Se é ridículo beijar uma mulher feia, também é ridículo dar um beijo a uma beleza. A presunção de que amando de uma certa maneira se tem o direito de rir do vizinho que tem outra maneira de amar, não vale mais do que a arrogância de certo meio social. Tal soberba não põe ninguém ao abrigo do cômico universal, porque todos os homens se encontram na impossibilidade de explicar a praxe a que se submetem, a qual pretende ter um alcance universal, pretende significar que os amantes querem pertencer um ao outro por toda a eternidade, e, o que mais divertido é, pretende também convencê-los de que hão de cumprir fielmente o juramento.

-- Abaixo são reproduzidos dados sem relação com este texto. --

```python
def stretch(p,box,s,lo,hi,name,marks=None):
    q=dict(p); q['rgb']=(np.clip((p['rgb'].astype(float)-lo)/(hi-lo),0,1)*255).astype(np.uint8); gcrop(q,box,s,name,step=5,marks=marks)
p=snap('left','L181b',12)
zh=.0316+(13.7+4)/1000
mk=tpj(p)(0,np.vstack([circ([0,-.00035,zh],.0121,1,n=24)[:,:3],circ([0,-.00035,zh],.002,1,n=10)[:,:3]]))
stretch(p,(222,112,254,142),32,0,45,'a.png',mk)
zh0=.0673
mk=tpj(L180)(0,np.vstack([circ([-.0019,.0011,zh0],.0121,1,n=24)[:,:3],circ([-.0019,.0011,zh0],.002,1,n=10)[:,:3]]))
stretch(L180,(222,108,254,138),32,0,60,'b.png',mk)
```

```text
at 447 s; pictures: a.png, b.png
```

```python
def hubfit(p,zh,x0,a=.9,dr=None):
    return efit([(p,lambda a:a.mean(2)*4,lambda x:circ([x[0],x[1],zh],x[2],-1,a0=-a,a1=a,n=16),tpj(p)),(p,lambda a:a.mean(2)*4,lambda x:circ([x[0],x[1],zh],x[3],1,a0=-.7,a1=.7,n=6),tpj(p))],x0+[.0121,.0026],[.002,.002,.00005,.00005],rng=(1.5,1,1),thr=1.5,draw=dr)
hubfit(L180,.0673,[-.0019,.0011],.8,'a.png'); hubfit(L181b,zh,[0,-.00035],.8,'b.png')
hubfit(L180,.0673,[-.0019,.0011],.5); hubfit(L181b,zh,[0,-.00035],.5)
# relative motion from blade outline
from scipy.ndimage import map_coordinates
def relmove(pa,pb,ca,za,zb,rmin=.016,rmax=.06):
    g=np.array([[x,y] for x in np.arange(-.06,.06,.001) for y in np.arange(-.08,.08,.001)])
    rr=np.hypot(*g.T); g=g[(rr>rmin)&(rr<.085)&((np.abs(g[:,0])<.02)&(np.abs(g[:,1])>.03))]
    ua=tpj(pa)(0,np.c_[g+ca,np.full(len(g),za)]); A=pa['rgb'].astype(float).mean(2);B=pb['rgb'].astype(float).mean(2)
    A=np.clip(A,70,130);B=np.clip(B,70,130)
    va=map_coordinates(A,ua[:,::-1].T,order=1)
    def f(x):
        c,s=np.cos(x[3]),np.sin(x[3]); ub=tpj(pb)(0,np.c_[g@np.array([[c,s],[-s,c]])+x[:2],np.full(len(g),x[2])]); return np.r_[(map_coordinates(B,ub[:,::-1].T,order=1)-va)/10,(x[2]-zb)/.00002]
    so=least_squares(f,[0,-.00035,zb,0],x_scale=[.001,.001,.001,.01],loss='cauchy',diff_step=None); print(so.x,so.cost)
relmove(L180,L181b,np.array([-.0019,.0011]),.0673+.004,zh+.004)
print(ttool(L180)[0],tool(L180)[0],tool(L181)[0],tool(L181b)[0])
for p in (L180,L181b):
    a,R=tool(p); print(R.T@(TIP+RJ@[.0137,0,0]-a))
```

Que um homem rico, muito bem sentado na sua poltrona, acene com a cabeça, ou volte a cara para a direita e para a esquerda, ou bata fortemente com um pé no chão, e que, uma vez perguntado pela razão de tais atos, me responda: «não sei; apeteceu-me de repente; foi um movimento involuntário», compreendo isso muito bem. Mas se ele me respondesse o que costumam responder os amantes, quando lhes pedem que expliquem os seus gestos e as suas atitudes, se me dissesse que em tais atos consistia a sua maior felicidade, como é que eu poderia impedir-me de ver o ridículo de tal explicação - tal como o exemplo que há pouco dei; se bem que diferente, é certo -, enquanto tal homem não se resolvesse a pôr termo à minha hilaridade, confessando que esses gestos não tinham significação alguma. Num repente, com efeito, a contradição, que é a base do cômico  desaparece; porque não há nada ridículo em que uma coisa destituída de sentido seja reconhecida como tal, mas é grotesco atribuir-lhe um alcance universal. Em relação ao involuntário, a contradição reaparece: não é possível admitir o involuntário num ente racional e livre. 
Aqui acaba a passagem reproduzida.